こういう史談史論を微笑ましく読ませる現役作家が、
いま活躍してるんだろうか?
父が読んでいた「武将列伝」を小学生の頃背伸び読みして以来、
今も年一冊のペースで潮五郎を読んでいる。
あんなに燃えた司馬遼太郎は今読まないのに、潮五郎は今も読む。
この違いは、彼が歴史小説家とあるだけでなく、
史伝作家でもあるからかもしれない。
それだけに原典原書にこだわり、少々こうるさい作風ではあるが、
そこが歴史と遊んでいる風味を味あわせてくれる。
彼は池波正太郎を評価しなかったという逸話も、なるほどそうだろう
と思う。潮五郎も正太郎も私は大好きだが、両者の立ち位置は全く違う。
薩摩大口の人なため、とにかく薩摩自慢が多い。
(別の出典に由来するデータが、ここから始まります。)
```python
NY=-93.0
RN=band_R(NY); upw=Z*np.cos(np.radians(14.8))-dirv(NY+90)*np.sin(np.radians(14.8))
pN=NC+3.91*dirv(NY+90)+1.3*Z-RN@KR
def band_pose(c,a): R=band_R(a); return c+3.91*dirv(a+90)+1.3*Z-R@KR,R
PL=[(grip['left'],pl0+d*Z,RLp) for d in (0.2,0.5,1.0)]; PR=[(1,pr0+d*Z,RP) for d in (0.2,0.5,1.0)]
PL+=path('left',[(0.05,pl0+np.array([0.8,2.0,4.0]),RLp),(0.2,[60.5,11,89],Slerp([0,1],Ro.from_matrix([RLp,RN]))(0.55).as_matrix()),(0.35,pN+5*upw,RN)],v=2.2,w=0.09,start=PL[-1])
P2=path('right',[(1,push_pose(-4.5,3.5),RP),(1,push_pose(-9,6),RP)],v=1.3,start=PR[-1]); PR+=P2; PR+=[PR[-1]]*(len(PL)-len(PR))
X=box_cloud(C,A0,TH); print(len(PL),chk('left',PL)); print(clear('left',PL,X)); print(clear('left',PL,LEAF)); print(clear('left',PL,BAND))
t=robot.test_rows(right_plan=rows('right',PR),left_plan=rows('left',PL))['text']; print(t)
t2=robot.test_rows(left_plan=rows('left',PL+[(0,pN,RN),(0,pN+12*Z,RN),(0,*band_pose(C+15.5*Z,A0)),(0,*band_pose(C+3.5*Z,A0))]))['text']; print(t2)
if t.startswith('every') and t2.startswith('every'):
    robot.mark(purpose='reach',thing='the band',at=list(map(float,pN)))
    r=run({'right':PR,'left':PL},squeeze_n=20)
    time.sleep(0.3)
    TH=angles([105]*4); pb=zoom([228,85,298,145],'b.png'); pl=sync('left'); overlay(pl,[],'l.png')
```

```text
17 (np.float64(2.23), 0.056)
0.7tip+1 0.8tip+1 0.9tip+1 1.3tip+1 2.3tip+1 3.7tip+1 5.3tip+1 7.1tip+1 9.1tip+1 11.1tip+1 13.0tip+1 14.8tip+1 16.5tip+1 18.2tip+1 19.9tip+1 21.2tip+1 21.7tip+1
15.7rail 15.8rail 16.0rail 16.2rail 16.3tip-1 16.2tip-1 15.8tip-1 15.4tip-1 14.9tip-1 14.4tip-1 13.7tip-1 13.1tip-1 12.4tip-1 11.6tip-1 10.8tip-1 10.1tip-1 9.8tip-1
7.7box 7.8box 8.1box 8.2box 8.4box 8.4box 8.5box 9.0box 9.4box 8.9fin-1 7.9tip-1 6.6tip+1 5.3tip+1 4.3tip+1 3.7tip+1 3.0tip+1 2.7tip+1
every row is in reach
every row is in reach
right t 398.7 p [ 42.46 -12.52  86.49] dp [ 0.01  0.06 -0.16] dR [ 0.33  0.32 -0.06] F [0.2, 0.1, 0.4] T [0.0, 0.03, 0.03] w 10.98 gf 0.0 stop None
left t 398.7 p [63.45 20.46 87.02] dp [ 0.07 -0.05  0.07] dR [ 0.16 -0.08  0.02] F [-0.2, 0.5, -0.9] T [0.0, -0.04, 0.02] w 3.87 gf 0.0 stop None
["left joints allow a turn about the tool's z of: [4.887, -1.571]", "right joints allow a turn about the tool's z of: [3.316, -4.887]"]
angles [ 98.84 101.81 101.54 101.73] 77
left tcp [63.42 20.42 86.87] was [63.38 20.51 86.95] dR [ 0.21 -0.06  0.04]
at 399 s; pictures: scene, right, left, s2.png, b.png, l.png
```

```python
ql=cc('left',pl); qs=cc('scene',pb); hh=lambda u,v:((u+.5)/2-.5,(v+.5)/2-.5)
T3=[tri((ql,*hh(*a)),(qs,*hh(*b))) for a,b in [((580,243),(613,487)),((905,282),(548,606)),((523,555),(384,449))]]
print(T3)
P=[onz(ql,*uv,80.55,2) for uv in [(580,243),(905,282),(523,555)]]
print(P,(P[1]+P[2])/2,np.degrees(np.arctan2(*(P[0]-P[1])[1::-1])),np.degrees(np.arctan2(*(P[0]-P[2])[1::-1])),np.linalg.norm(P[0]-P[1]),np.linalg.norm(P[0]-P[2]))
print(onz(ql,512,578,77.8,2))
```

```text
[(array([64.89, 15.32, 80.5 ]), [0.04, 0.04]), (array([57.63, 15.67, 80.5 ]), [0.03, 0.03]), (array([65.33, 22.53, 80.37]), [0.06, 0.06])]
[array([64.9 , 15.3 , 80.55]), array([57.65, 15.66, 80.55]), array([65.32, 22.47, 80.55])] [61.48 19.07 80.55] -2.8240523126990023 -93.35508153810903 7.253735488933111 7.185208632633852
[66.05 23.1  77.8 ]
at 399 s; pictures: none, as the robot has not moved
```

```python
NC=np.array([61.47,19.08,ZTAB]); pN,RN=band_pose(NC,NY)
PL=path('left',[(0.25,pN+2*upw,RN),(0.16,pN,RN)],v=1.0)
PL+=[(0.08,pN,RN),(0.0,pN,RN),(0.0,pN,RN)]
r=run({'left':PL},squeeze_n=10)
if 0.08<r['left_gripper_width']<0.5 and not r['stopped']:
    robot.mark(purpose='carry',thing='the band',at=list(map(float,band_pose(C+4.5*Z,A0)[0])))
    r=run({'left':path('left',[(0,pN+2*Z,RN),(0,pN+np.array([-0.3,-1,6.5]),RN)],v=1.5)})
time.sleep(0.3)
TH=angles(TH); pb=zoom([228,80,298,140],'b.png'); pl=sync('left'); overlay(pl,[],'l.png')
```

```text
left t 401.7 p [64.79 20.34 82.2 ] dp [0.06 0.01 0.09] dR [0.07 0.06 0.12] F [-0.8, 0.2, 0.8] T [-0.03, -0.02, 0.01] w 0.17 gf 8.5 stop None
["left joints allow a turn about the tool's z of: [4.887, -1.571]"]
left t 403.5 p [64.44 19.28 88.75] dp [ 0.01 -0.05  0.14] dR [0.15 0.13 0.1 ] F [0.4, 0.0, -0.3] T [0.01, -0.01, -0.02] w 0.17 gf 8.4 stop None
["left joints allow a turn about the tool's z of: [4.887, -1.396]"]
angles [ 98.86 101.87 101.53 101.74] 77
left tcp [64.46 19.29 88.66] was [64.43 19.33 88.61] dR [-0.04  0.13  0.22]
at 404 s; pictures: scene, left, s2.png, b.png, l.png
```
いや、多過ぎる。
鹿児島県出身なら大いに楽しめるところだが、熊本や宮崎のことは
ちっとも触れないのに、とにかく薩摩は強いらしい。
まぁ、ここだけは目をつむってあげると、この著者も読みやすくなる。
面白い話では、「正宗」と「村正」だろう。
名刀と妖刀の経緯や故事がふんだんに語られており、
幕末まで刀は切っても斬れない重要道具だった事もわかる。
本書上下二巻は、過去数々の史談短編集から読み応えあるものを
再編集したもの。
幕末、特に薩摩藩と西郷さんに的を絞って滔々と語りつくした後、
少しづつ時代を遡って室町鎌倉平安へと至る。
世間で言われ続けていることが、意外と逆なんですよ
って話が埋もれてあり、最新の歴史疑義書を読んでいるような錯覚も覚える。
潮五郎は三十年以上前に亡くなったのに。
彼がどれほど西郷を愛していたか随所に解かり、
それだけに彼の「西郷隆盛」が絶筆で終わったのが可哀想でならない。